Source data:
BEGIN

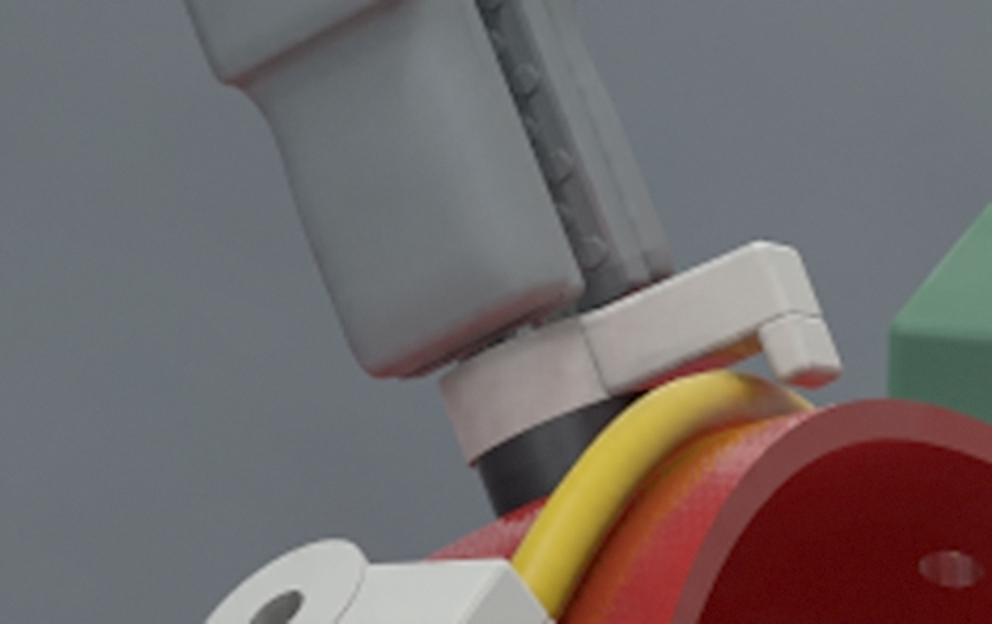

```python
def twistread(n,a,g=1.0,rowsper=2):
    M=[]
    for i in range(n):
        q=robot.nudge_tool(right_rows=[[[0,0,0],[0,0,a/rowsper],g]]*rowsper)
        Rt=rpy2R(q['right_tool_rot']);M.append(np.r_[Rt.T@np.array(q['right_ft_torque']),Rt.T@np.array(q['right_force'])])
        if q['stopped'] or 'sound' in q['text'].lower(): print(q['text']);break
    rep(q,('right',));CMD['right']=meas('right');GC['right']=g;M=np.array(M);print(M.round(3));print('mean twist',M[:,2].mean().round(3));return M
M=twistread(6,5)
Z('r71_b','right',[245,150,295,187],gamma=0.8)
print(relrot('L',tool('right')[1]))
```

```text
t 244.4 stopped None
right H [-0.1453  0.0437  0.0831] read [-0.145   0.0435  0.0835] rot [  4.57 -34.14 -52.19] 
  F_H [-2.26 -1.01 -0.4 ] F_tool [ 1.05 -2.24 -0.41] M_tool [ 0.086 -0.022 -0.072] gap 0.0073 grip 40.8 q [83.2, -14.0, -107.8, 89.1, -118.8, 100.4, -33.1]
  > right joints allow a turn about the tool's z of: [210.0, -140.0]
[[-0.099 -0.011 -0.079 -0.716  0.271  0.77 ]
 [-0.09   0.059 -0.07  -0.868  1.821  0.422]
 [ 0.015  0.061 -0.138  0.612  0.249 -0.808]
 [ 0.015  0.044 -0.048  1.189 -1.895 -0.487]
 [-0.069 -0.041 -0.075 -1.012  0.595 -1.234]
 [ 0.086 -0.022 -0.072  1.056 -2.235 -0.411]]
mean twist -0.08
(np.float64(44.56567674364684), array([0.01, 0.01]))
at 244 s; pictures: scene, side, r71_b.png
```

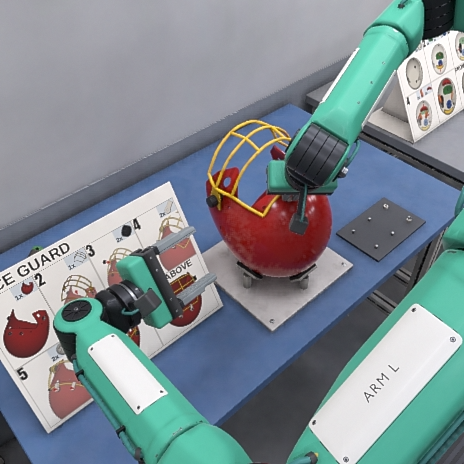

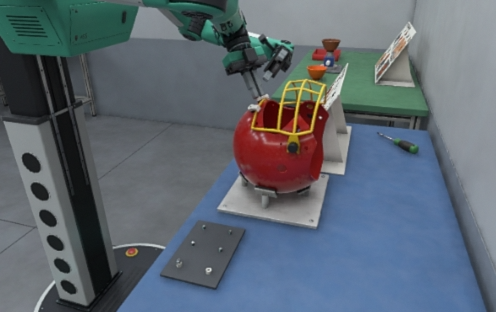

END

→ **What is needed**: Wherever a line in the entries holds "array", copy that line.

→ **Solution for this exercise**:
        Rt=rpy2R(q['right_tool_rot']);M.append(np.r_[Rt.T@np.array(q['right_ft_torque']),Rt.T@np.array(q['right_force'])])
    rep(q,('right',));CMD['right']=meas('right');GC['right']=g;M=np.array(M);print(M.round(3));print('mean twist',M[:,2].mean().round(3));return M
(np.float64(44.56567674364684), array([0.01, 0.01]))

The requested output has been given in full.